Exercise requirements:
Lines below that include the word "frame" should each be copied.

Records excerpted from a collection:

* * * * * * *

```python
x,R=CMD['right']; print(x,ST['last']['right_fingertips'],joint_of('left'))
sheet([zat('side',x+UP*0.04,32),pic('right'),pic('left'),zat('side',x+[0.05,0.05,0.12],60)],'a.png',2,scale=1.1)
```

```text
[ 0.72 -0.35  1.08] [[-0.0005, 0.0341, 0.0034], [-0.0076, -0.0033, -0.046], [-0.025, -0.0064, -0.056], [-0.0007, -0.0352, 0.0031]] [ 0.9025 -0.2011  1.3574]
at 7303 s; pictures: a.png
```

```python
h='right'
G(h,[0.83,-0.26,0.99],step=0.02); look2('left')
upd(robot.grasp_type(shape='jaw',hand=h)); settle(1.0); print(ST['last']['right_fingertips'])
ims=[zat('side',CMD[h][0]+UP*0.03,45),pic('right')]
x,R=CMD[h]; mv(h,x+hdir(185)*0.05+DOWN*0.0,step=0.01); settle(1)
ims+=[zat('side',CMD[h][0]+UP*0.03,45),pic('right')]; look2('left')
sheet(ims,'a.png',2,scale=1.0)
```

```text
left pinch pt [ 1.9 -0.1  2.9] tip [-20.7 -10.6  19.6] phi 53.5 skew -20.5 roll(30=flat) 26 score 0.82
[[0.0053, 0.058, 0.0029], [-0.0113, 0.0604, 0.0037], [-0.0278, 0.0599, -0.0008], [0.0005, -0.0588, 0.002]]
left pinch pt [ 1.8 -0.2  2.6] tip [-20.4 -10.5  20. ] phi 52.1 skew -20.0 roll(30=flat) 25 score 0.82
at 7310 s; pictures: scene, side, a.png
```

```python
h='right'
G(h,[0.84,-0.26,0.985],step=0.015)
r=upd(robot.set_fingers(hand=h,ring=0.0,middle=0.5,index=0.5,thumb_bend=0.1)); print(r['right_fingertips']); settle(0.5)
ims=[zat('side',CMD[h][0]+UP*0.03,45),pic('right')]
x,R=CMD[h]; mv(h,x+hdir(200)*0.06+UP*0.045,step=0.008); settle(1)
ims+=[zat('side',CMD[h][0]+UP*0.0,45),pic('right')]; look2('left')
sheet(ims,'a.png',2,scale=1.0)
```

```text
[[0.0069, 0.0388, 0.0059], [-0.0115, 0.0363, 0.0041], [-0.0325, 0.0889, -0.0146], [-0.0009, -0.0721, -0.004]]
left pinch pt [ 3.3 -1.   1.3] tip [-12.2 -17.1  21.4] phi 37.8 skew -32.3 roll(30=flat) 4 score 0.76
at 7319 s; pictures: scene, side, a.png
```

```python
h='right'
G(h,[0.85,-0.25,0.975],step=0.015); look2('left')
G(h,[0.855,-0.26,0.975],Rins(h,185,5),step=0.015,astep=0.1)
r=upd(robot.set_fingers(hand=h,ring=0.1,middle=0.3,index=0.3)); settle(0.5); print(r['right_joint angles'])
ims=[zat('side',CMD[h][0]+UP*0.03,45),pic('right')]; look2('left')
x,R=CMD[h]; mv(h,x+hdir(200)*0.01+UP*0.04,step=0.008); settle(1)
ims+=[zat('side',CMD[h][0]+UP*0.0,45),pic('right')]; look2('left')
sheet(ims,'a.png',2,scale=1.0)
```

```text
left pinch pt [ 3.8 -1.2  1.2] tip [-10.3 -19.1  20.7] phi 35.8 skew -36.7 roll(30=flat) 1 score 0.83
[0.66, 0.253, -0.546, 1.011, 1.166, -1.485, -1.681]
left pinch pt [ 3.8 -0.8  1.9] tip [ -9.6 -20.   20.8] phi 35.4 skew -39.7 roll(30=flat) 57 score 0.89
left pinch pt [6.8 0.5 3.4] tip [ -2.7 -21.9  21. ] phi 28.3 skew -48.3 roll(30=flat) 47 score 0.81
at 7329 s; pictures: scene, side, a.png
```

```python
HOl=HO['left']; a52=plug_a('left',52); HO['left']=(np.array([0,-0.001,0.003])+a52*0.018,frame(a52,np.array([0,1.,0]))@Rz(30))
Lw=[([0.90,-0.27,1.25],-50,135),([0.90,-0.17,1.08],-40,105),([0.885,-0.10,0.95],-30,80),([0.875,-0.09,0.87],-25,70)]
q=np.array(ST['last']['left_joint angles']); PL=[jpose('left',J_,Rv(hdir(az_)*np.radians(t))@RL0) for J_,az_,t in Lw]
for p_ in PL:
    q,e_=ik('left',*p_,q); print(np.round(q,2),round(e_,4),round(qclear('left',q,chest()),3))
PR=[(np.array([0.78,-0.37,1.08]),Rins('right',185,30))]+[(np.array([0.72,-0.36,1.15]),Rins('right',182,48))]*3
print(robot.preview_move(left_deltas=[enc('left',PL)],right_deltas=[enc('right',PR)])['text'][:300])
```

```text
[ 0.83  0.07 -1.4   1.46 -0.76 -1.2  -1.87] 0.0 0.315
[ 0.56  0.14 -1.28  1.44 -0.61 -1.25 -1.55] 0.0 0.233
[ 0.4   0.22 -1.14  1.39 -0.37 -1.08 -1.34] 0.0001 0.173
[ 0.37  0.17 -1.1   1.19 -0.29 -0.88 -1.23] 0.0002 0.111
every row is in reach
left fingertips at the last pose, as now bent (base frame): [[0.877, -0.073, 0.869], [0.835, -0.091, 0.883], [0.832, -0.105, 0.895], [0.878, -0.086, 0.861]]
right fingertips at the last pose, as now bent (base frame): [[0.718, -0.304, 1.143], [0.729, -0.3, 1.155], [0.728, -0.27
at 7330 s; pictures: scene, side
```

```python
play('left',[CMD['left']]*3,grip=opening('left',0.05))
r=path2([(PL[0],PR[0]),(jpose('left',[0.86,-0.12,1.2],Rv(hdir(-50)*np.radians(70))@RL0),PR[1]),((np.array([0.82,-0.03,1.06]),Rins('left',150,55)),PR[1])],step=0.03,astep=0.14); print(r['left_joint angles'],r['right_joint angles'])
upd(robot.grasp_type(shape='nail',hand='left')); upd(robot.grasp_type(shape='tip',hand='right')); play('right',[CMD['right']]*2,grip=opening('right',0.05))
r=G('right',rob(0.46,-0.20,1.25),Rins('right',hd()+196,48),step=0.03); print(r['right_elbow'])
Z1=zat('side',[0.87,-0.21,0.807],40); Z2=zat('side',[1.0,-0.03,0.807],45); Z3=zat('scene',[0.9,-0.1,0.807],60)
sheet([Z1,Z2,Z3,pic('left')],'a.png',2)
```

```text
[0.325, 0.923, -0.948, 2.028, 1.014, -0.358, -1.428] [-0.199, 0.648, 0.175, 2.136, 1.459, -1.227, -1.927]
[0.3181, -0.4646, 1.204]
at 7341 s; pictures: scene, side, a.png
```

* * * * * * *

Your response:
HOl=HO['left']; a52=plug_a('left',52); HO['left']=(np.array([0,-0.001,0.003])+a52*0.018,frame(a52,np.array([0,1.,0]))@Rz(30))
left fingertips at the last pose, as now bent (base frame): [[0.877, -0.073, 0.869], [0.835, -0.091, 0.883], [0.832, -0.105, 0.895], [0.878, -0.086, 0.861]]
right fingertips at the last pose, as now bent (base frame): [[0.718, -0.304, 1.143], [0.729, -0.3, 1.155], [0.728, -0.27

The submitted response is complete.